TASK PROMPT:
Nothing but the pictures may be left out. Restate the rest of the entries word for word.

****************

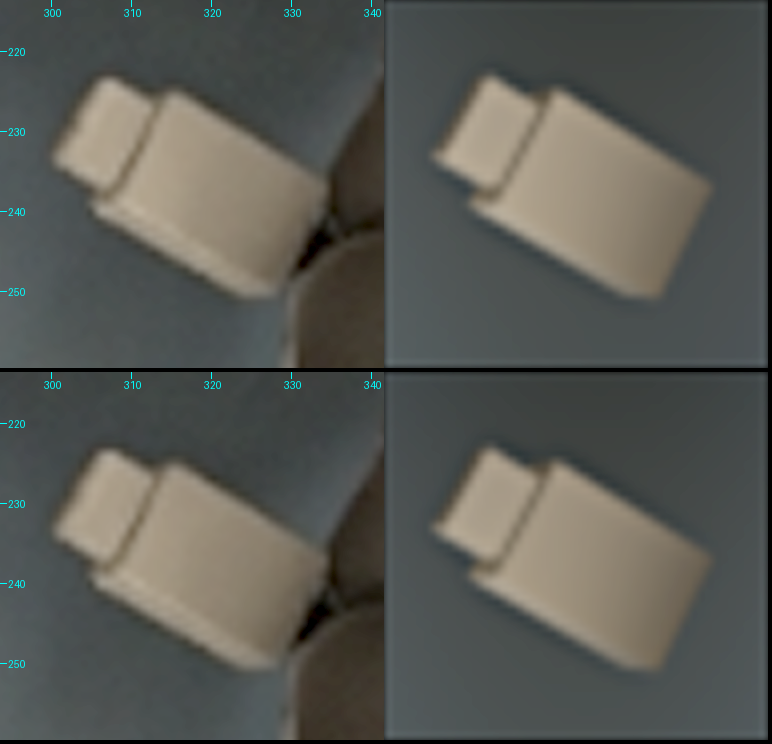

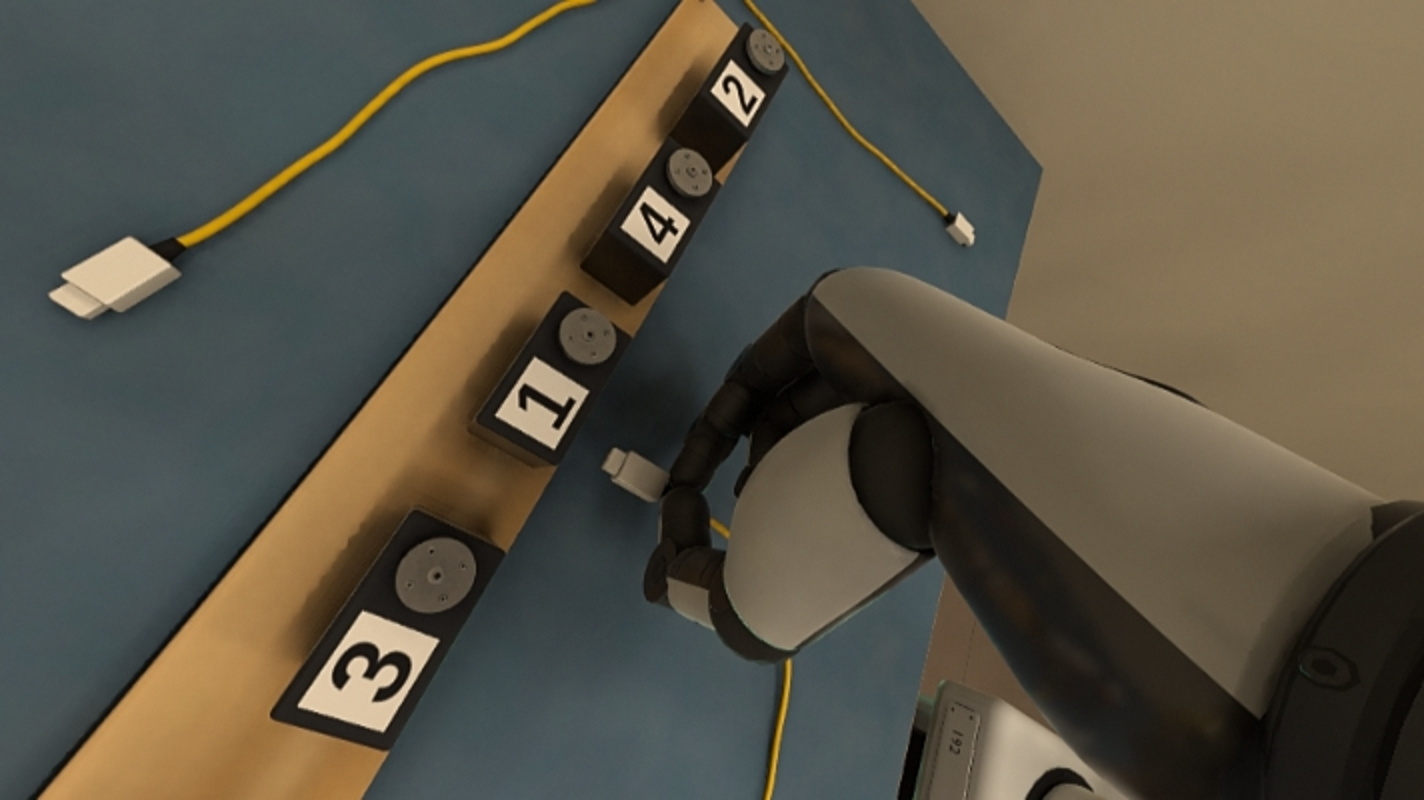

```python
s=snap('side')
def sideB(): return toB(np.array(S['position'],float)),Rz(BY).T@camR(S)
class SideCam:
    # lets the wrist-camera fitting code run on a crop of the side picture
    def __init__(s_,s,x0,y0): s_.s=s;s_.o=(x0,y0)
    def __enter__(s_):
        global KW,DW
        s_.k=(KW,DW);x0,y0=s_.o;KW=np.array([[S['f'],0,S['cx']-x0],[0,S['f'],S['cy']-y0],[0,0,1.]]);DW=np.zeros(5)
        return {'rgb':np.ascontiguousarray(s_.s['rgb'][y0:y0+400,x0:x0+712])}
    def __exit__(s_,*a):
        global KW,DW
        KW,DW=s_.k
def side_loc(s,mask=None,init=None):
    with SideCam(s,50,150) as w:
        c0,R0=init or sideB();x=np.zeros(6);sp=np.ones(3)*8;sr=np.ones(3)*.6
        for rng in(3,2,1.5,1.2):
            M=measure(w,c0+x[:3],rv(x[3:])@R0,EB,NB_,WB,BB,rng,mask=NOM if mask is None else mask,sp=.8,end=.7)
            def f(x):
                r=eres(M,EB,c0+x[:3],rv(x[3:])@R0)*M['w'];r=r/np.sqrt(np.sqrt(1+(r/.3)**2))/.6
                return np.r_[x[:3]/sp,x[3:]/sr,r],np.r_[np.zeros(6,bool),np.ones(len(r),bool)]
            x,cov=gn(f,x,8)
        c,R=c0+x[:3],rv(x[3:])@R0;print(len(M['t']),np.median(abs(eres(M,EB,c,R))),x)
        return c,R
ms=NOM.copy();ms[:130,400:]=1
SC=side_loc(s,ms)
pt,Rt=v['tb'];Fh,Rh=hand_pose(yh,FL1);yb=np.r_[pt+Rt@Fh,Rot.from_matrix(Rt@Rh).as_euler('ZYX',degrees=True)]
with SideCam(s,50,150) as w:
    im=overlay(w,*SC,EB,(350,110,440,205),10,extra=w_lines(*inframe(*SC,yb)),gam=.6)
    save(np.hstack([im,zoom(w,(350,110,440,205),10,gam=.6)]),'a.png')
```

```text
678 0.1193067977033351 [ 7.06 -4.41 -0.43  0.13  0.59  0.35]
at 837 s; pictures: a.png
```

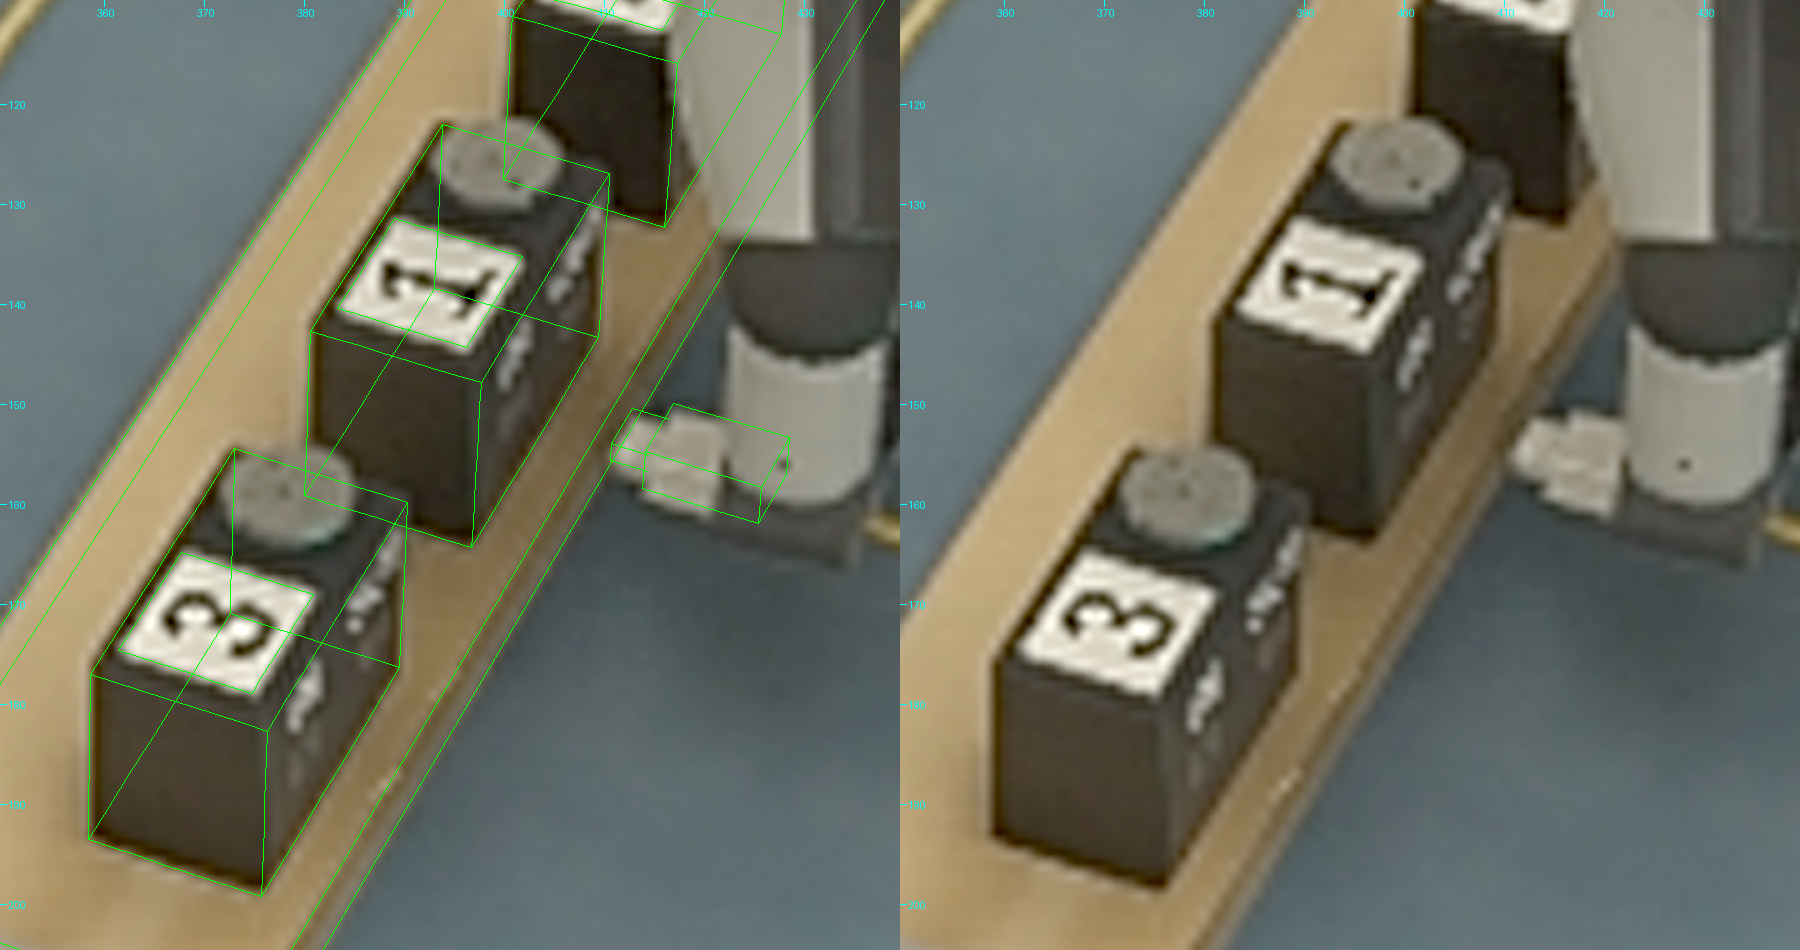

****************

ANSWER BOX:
```python
s=snap('side')
def sideB(): return toB(np.array(S['position'],float)),Rz(BY).T@camR(S)
class SideCam:
    # lets the wrist-camera fitting code run on a crop of the side picture
    def __init__(s_,s,x0,y0): s_.s=s;s_.o=(x0,y0)
    def __enter__(s_):
        global KW,DW
        s_.k=(KW,DW);x0,y0=s_.o;KW=np.array([[S['f'],0,S['cx']-x0],[0,S['f'],S['cy']-y0],[0,0,1.]]);DW=np.zeros(5)
        return {'rgb':np.ascontiguousarray(s_.s['rgb'][y0:y0+400,x0:x0+712])}
    def __exit__(s_,*a):
        global KW,DW
        KW,DW=s_.k
def side_loc(s,mask=None,init=None):
    with SideCam(s,50,150) as w:
        c0,R0=init or sideB();x=np.zeros(6);sp=np.ones(3)*8;sr=np.ones(3)*.6
        for rng in(3,2,1.5,1.2):
            M=measure(w,c0+x[:3],rv(x[3:])@R0,EB,NB_,WB,BB,rng,mask=NOM if mask is None else mask,sp=.8,end=.7)
            def f(x):
                r=eres(M,EB,c0+x[:3],rv(x[3:])@R0)*M['w'];r=r/np.sqrt(np.sqrt(1+(r/.3)**2))/.6
                return np.r_[x[:3]/sp,x[3:]/sr,r],np.r_[np.zeros(6,bool),np.ones(len(r),bool)]
            x,cov=gn(f,x,8)
        c,R=c0+x[:3],rv(x[3:])@R0;print(len(M['t']),np.median(abs(eres(M,EB,c,R))),x)
        return c,R
ms=NOM.copy();ms[:130,400:]=1
SC=side_loc(s,ms)
pt,Rt=v['tb'];Fh,Rh=hand_pose(yh,FL1);yb=np.r_[pt+Rt@Fh,Rot.from_matrix(Rt@Rh).as_euler('ZYX',degrees=True)]
with SideCam(s,50,150) as w:
    im=overlay(w,*SC,EB,(350,110,440,205),10,extra=w_lines(*inframe(*SC,yb)),gam=.6)
    save(np.hstack([im,zoom(w,(350,110,440,205),10,gam=.6)]),'a.png')
```

```text
678 0.1193067977033351 [ 7.06 -4.41 -0.43  0.13  0.59  0.35]
at 837 s; pictures: a.png
```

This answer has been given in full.